Montaigne en mouvement

Au départ, il y a cette question posée à Montaigne - cette question que Montaigne pose lui-même : une fois que l´individu, dans un accès d´humeur mélancolique, a récusé l´illusion du paraître, quelles exériences lui sont-elles réservées ? Que va découvrir celui qui a dénoncé autour de lui l´artifice et le déguisement ? Lui est-il permis de faire retour à soi, d´accéder à l´être, à la vérité, à l´identité intérieure, au nom desquels il jugeait insatisfaisant le monde dont il s´est écarté ? Montaigne met à l´épreuve cet espoir en composant les Essais. Mais « la prise et la serre » seont-elles possibles ? Si les mots et le langage sont, au dire de Montaigne, « une marchandise si vulgaire et si vile », quel paradoxe que de composer un livre et de s´essayer soi-même au fil des pages écrites ! L´on ne sort de l´apparence que pour s´engager dans une nouvelle apparence.

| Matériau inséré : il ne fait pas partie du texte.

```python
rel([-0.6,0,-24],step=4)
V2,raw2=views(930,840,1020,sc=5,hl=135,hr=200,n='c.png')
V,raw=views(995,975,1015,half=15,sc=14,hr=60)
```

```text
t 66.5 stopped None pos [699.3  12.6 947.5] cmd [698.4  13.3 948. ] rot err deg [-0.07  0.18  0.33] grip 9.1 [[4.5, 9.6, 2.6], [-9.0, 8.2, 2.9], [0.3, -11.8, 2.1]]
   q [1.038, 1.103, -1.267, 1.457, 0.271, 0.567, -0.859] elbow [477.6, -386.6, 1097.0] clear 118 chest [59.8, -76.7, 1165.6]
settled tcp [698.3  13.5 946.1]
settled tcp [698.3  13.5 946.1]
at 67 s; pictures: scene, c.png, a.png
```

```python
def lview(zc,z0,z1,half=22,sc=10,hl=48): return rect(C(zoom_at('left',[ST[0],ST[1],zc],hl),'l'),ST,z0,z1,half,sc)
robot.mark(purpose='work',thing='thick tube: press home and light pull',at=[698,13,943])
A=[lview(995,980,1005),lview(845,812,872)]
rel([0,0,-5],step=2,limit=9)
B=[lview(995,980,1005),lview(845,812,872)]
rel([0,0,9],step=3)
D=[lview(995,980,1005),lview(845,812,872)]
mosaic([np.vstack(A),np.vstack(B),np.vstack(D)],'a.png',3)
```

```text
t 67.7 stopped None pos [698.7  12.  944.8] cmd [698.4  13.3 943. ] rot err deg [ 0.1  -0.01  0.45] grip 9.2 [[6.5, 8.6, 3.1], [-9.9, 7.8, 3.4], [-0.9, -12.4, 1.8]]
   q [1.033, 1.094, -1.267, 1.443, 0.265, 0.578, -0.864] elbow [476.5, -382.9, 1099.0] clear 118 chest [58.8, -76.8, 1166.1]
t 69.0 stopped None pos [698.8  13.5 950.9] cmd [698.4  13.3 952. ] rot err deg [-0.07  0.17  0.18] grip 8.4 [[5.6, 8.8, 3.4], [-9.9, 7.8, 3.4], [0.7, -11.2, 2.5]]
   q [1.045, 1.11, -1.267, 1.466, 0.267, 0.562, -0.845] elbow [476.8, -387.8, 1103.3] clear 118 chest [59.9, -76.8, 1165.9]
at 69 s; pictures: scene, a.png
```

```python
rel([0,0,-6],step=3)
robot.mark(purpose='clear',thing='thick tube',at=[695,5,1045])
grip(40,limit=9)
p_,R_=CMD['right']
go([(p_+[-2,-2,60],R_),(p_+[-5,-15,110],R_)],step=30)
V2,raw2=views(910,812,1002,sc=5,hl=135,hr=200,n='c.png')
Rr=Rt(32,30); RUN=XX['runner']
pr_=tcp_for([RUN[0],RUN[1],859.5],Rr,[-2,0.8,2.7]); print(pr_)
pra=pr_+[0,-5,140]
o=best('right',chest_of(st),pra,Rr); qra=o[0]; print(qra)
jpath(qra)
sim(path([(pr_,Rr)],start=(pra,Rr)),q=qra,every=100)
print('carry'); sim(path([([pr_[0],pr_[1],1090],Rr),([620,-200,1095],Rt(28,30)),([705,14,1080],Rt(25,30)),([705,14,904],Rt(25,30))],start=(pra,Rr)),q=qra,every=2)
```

Montaigne voit le doute s´étendre jusqu´au point où nulle opinion n´offre une garantie supérieure à celle de la vie sensible. Par le détour de la réflexion sceptique, il réhabilite le paraître, rétablit la « relation à autruy », reconnaît les droits de la coutume et de la finitude. Ce mouvement réconcilie la pensée avec ce qu´elle avait d´abord rejeté ; la condition humaine, malgré toute sa faiblesse, peut être le lieu de la plénitude.